Quantitative GUS Activity Assay

GUS activity was assayed according to Jefferson et al. (1987) with some modifications. Briefly, cotyledon samples were ground in liquid nitrogen and subsequently homogenized in 4-methylumbelliferyl-β-d-glucuronide extraction buffer (approximately 150 mg tissue fresh weight mL^–1) composed of 50 mm HEPES-KOH (pH 7), 5 mm DTT, and 0.5% (w/v) polyvinylpyrrolidone. After centrifugation (13,000g, 20 min, and 4°C), 200-µL aliquots of the supernatant were mixed with 200 µL of GUS assay buffer composed of 50 mm HEPES-KOH (pH 7), 5 mm DTT, 10 mm EDTA, and 2 mm 4-methylumbelliferyl-β-d-glucuronide and incubated at 37°C for 30 min.
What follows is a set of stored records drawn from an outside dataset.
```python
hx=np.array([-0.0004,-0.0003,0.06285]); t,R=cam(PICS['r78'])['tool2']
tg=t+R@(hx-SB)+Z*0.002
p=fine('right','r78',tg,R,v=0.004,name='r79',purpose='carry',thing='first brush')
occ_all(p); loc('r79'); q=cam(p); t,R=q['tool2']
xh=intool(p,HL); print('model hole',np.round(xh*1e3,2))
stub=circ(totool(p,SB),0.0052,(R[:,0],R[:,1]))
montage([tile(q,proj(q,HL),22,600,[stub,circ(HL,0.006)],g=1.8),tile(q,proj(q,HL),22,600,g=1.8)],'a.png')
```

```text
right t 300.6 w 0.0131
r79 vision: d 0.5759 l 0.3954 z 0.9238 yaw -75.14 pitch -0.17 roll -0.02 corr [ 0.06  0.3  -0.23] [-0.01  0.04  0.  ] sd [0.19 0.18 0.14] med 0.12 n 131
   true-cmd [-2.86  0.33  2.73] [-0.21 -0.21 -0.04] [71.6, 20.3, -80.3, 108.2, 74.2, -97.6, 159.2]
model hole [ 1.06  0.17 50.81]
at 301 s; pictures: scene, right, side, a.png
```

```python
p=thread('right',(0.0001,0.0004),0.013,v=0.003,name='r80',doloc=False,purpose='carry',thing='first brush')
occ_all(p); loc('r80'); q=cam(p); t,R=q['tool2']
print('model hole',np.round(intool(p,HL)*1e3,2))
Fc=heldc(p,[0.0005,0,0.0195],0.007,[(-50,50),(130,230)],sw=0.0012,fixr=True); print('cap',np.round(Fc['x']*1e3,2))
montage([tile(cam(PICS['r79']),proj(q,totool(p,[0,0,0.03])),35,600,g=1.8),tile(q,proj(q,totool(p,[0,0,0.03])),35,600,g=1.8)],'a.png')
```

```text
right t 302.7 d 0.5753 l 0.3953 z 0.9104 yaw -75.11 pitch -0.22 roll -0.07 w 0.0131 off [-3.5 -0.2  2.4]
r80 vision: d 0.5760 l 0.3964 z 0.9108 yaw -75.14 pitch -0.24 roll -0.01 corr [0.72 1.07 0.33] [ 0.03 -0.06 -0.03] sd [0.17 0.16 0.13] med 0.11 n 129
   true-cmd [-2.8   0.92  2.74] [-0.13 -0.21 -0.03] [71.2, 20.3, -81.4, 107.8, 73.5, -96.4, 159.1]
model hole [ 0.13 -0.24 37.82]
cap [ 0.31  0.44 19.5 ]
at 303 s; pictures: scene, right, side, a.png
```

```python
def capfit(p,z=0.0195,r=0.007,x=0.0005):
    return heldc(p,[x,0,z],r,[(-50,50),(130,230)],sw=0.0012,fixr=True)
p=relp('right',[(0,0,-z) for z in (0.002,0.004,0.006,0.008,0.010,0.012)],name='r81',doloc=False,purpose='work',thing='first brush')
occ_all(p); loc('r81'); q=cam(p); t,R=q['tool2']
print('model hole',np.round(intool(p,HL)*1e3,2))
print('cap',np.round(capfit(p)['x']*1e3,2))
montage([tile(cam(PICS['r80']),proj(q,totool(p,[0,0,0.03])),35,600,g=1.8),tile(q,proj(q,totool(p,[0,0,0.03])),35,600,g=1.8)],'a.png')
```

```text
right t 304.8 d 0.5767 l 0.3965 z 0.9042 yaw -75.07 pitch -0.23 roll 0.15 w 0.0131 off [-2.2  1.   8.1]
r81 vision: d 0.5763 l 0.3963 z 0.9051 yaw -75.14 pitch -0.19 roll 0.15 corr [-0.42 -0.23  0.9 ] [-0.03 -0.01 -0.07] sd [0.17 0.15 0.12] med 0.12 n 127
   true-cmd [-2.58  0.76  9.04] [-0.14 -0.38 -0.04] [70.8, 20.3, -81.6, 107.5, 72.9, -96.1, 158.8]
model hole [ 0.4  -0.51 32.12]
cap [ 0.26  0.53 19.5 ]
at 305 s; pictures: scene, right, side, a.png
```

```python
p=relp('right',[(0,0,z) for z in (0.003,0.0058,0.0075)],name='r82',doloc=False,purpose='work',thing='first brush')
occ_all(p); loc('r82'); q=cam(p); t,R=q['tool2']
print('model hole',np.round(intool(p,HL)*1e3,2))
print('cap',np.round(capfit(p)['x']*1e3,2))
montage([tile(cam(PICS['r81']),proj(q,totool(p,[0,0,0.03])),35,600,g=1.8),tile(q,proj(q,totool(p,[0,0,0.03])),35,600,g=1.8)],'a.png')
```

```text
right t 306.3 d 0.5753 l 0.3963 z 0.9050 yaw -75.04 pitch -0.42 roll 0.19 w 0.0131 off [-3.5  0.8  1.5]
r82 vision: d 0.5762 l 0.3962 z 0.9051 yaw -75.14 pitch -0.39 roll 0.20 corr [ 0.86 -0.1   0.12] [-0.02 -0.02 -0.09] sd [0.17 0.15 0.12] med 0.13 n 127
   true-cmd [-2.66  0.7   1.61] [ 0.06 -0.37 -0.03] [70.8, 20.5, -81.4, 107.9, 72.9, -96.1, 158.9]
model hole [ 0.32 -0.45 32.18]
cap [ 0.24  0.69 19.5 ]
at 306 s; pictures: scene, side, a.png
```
Subsequently, aliquots of 100 µL were taken from each tube, the reactions were stopped with 2.9 mL of 0.2 m Na₂CO₃ (pH 9.5), and fluorescence was determined using a spectrofluorometer (LS55; Perkin Elmer) with 365-nm excitation and 460-nm emission wavelengths (5-nm bandwidth). Fluorescence was measured at the same instrument settings in all experiments.